Кузен Мередит оказался их полной противоположностью.
– Дэшилл Бент Лайвли, – представился он, протянув Сэму руку и ослепив его улыбкой, будто из рекламы зубной пасты.
– Имя не настоящее, верно? – ответил Сэм, осторожно улыбнувшись. Он боялся обидеть кузена, но был практически уверен, что это псевдоним.
– Нет, конечно, – подмигнул ему Дэш, – но я предпочитаю использовать именно его. Даже мама соглашается: оно куда лучше имени, которое она сама мне дала.
– Я подбирала имя еще до того, как мне выпало счастье познакомиться с его обладателем, – пожала плечами тетя Мэдди. Ее муж Джефф был братом Джулии.
Дэшилл и Мередит родились в один день и считали себя двойняшками, хотя, кроме даты рождения и одной бабушки на двоих, у них было мало общего. Дэшилл (то ли гей, то ли нет) жил в Лос-Анджелесе и толкался в Голливуде, зашибая деньгу разными сомнительными способами, напрямую не связанными с индустрией кино. Мередит толком ничего не знала о его работе и лишних вопросов не задавала, что не мешало им сохранять доверительные отношения.
– Похоже, теперь я стал матриархом нашей семьи, – объявил Дэш после похорон.
– А как же я? – возразила Джулия.
– У тебя кишка тонка, – парировал Дэш. Во время церемонии он всячески старался всех отвлечь и развлечь, хотя было видно, что он тяжело переживает утрату.
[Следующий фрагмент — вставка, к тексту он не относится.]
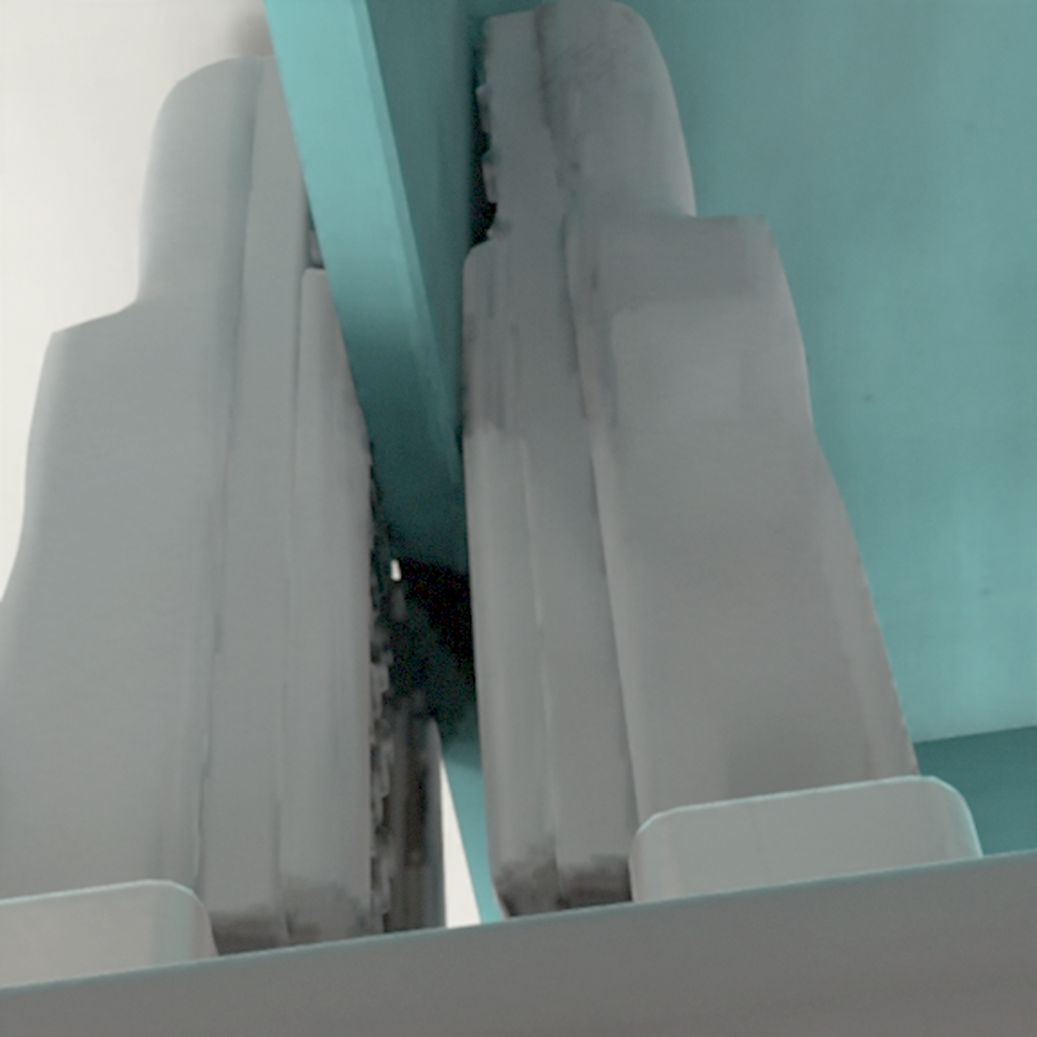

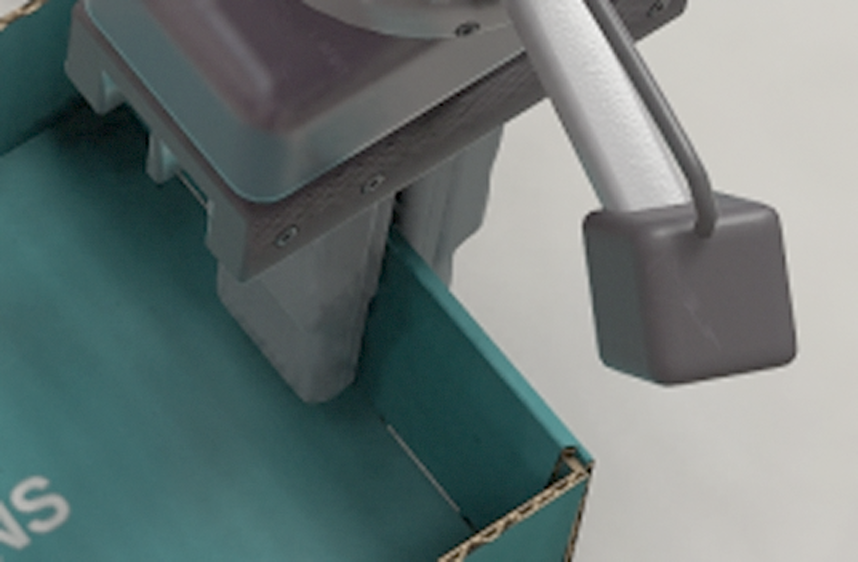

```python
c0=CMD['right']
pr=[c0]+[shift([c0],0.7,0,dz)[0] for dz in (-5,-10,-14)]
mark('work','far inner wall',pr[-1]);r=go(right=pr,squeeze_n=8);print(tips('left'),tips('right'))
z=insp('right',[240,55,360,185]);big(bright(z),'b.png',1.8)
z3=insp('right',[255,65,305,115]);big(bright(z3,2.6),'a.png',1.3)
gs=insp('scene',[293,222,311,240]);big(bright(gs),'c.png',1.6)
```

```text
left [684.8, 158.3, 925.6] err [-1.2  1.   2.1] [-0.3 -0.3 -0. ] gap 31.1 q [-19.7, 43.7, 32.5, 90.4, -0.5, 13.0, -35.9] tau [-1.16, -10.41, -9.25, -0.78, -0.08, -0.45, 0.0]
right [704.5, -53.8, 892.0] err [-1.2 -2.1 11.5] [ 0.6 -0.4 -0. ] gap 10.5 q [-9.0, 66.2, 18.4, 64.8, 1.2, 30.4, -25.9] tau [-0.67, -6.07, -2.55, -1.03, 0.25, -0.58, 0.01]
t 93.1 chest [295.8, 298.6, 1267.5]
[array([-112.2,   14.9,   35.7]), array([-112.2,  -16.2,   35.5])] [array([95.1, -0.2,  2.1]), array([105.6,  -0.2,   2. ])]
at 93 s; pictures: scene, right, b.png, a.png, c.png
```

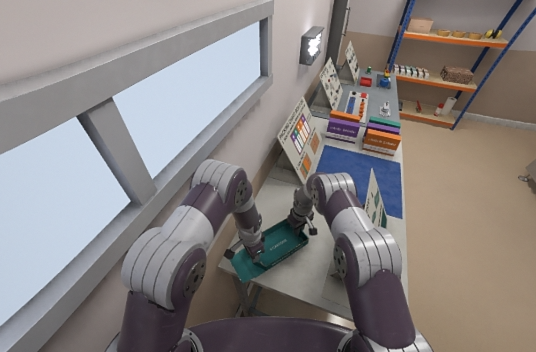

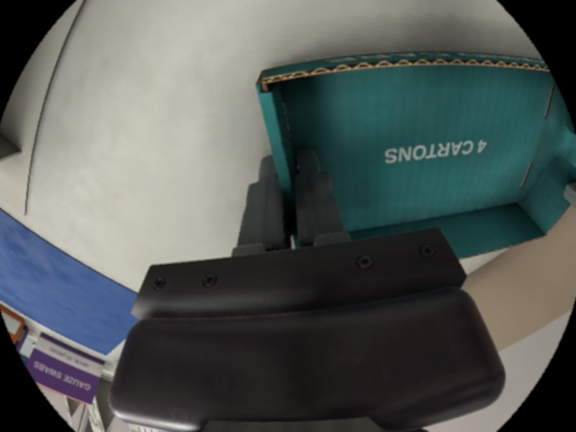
После похорон все разошлись по домам: Джулия с Кайлом остановились в квартире Ливви, а Дэш с родителями поселился у Мередит, так что она сама оказалась в распоряжении Сэма, и он наконец-то отвел ее к себе домой, где они могли остаться наедине, где он мог заключить ее в объятия, где должно было состояться их воссоединение, мечтая о котором он пролетел пол земного шара. Поскольку изначально все пошло иначе, чем Сэм себе представлял, то и теперь он не знал, как вести себя. Он был вне себя от счастья – оттого что они вместе, и грустил – оттого что она в печали. Сэм шептал ей слова любви, ощущая морской запах ее кожи, и наслаждался тем, что есть.
– Я проголодалась, – вдруг заявила Мередит.
– Правда?
– Ага, странно, не находишь?
– У меня шаром покати, я ведь только вернулся.
– Точно, – улыбнулась она, а потом, ужаснувшись, добавила: – Я и забыла.
Сэм отыскал пару банок консервированного супа, который они разогрели и съели вприкуску с крекерами. Он пытался грустить вместе с Мередит, но не мог унять радости, ведь любимая снова рядом!
– Я так сильно скучал по тебе, – признался Сэм, чтобы сменить тему. Сильно скучал? Явное преуменьшение.
– Точно, – улыбнулась она. А потом, ужаснувшись, добавила: – Я и забыла. – И вдруг, захихикав вопреки всему, попросила: – Может, напомнишь мне, насколько сильно?